I'm trying to come out. It's 1982 and the terminology available for coming out as what would later be called genderqueer or nonbinary does not exist yet, so I wish for more fluent social skills, to be a speaker, to have an influence on people and affect their thinking, you know?
Unfortunately, I find them heavy-handed and authoritarian.
It's not quite that I'm not getting anything out of the experience -- I like the class they call "psychodrama" and also the informal chatting with the other resident patients. But I'm not broken and I didn't come in here to turn myself over to these folks to let them "fix" me.
One thing that's gotten on my nerves by this time is their insistence that we be honest and open about what we feel and think, but the staff don't share what their actual feelings and reactions are -- they're instead constantly telling or reacting according to what they think we need to hear.
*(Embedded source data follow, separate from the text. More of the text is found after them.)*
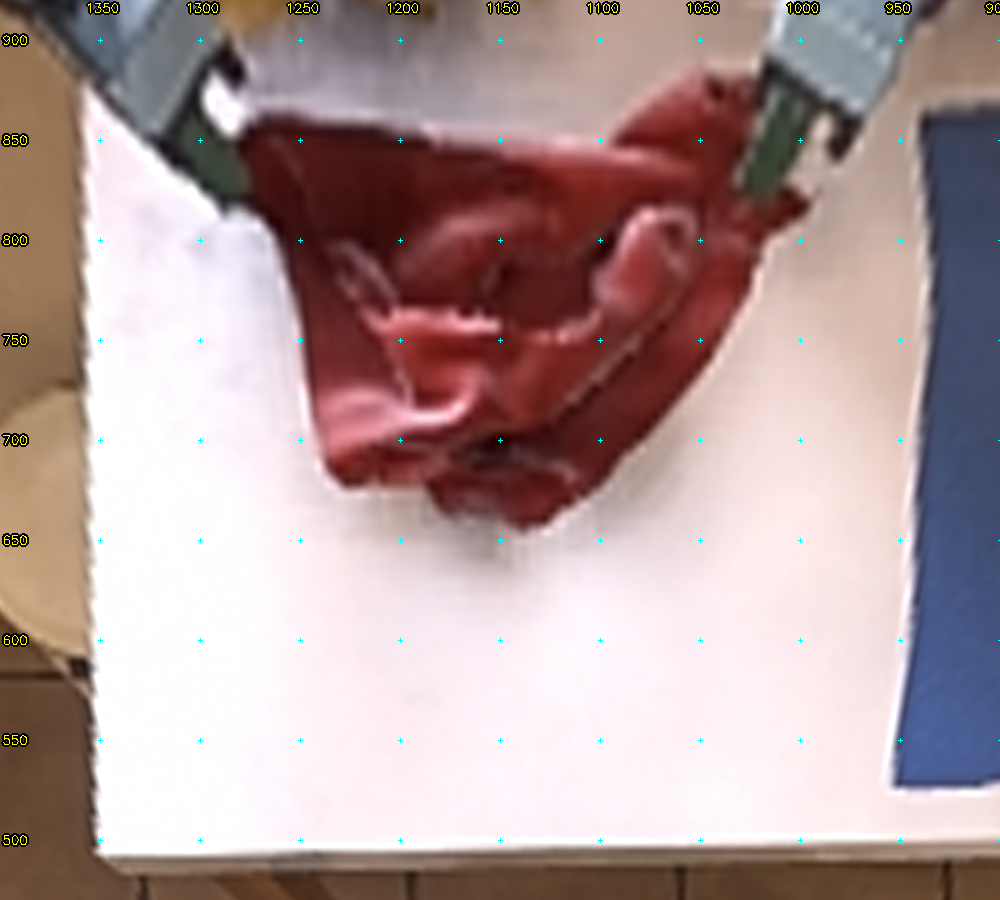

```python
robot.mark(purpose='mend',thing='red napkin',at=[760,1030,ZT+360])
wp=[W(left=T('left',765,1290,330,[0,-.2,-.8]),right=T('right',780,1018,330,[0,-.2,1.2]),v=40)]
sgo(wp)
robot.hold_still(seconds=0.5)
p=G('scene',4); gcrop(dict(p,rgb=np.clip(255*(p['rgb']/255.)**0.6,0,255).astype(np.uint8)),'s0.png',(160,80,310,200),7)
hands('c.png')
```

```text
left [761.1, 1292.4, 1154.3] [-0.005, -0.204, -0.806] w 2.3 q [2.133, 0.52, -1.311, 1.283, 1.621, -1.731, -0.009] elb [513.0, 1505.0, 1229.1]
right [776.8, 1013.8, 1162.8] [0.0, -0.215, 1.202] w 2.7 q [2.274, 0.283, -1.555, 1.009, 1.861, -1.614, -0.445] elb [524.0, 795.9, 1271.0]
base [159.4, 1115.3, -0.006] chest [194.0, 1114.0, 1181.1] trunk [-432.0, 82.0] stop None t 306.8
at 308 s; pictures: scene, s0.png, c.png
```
WITHIN THE BOX, by Allan D. Hunter (work in progress)
--- excerpt begins ---
I’m idly hovering in the vicinity of our unit’s nurses’ station. It’s not that I’ve made close friends of all the nurses; more that I find something reassuring about the rhythms and professionalism at this intersection of medical and office work. I hear the click clack of the Selectric typewriters, the booble-booble-boop of the multi-line office phones, the muted chatter of people doing their tasks. One of the nurses opens a cardboard box and unpacks bandages and cotton balls and carries them to where they stock them.
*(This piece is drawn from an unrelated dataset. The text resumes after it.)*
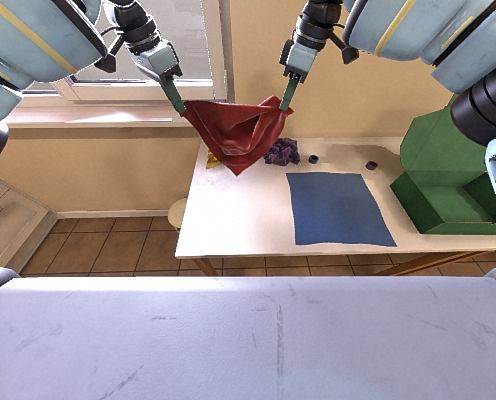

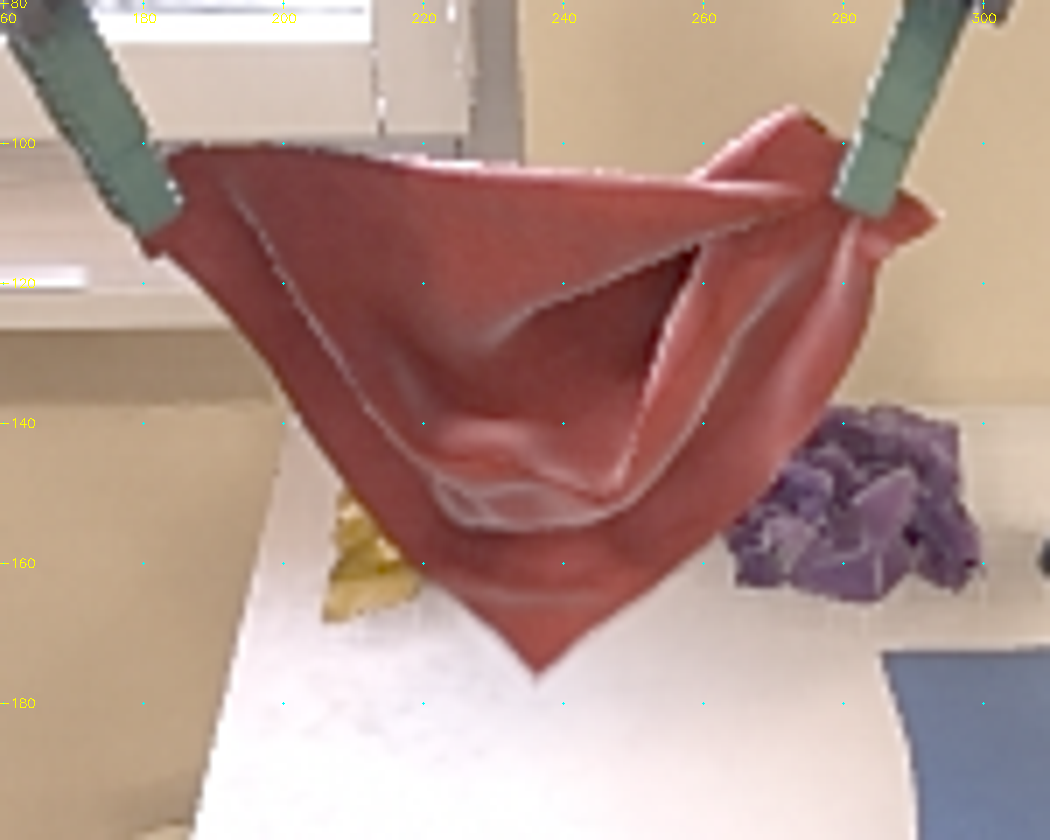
I watch Nurse Vicky signal to the other nurses to handle the phones, then go back past the racks of medicines and syringes and stuff and into the staff bathroom. She closes the door and I hear the faint chink of the lock turning. We don’t have locks on our own bathroom doors. Or our bedroom doors for that matter. It’s not for us to decide to put a door between us and the rest of this place. I’ve had bonus privacy they hadn’t officially planned on giving me, due to being without a roommate all this time, but that’s soon coming to an end.
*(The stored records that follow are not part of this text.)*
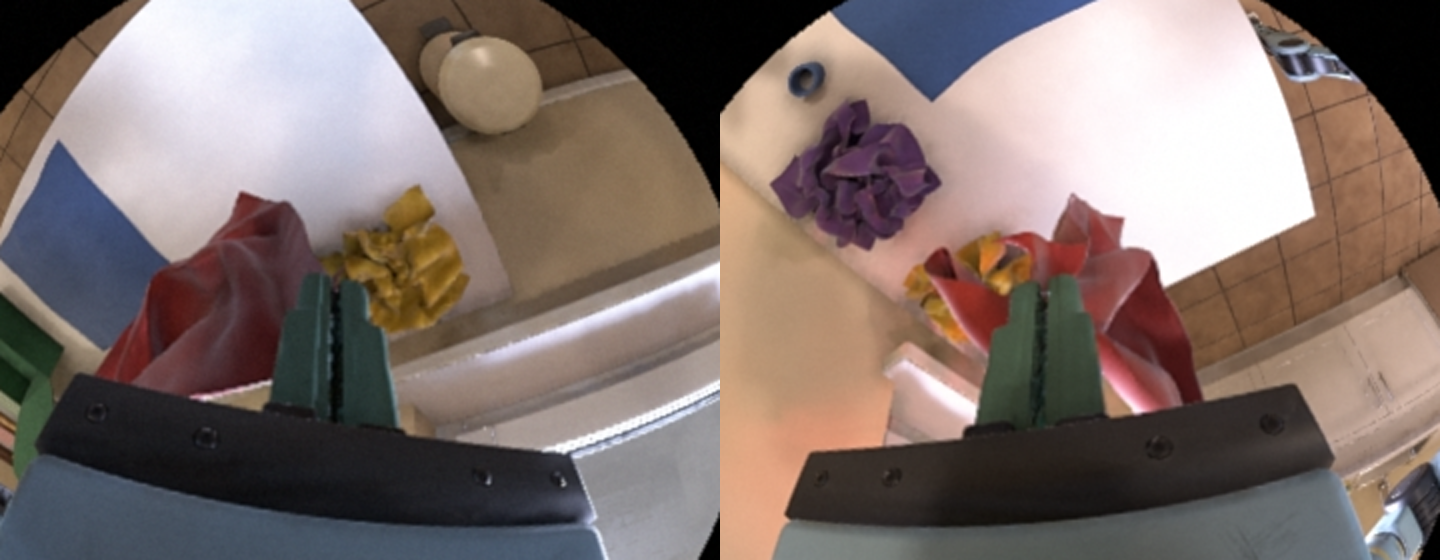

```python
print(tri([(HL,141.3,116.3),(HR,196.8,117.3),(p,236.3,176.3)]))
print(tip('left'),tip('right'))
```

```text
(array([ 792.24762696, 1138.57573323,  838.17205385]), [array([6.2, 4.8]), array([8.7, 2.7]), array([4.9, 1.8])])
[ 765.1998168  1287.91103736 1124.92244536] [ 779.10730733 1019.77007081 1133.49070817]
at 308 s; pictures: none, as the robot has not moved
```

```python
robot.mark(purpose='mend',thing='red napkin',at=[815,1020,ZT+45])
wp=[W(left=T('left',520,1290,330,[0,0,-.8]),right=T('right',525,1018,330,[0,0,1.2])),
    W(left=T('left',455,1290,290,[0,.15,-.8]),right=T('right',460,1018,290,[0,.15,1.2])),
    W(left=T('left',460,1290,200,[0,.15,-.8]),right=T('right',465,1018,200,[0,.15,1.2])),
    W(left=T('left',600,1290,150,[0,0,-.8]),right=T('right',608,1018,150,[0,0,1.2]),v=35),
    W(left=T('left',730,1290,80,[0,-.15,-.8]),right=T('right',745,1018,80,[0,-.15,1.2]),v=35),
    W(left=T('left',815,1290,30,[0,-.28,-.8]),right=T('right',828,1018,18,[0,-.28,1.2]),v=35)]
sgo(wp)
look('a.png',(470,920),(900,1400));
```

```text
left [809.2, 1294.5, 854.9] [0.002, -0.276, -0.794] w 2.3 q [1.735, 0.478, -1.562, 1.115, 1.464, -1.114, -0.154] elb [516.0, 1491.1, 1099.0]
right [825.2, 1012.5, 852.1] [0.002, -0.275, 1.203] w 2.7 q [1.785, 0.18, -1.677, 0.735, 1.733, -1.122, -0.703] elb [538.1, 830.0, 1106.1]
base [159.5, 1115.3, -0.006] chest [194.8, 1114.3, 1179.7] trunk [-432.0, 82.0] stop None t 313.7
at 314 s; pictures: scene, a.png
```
I stare for a little while longer, thinking.
I often think better when I’m in motion. I begin doing my corridor laps. Down towards Unit One. Right turn. Across to Unit Three. Back up and past the cafeteria to Unit Four. Over again to Unit Two. Eyes track my progress everywhere I go. I see the nurses lift their heads from their paperwork as I blast by them with my long strides. Down to Unit One again. Past the hallway that goes to the entrance foyer. Right turn at the end of Unit Three. Sailing past the piano. Right turn and the approach to Unit Two again.
But this time, instead of continuing down the corridor, I make a sudden left into the nurse’s station itself. Nurse Vicky looks up in belated surprise as I stride past her, still moving at my brisk hiking pace, my fingers snagging my own chart out of the chromium wire rack as I zoom by. I continue full bore past the medicines and supply shelves and into the currently empty nurse’s station bathroom. I immediately whirl and lock the door behind me.
I close the toilet lid to make a seat. Flip to page one and begin reading. Intake sheet. Address and social security and date of birth and all that. Flip. MMPI interpretation. Rorschach interpretation. Signs of confused mental processing. Antisocial elements.
Flip. Dr. James Barnes signature on my diagnosis. Paranoid schizophrenic with delusional content. DSM-III code numbers following that.
Flip.
BANG. BANG. BANG. “Open up, Derek! What are you doing in there? You are not supposed to be in this bathroom. I need you to come out of there!” BANG. BANG.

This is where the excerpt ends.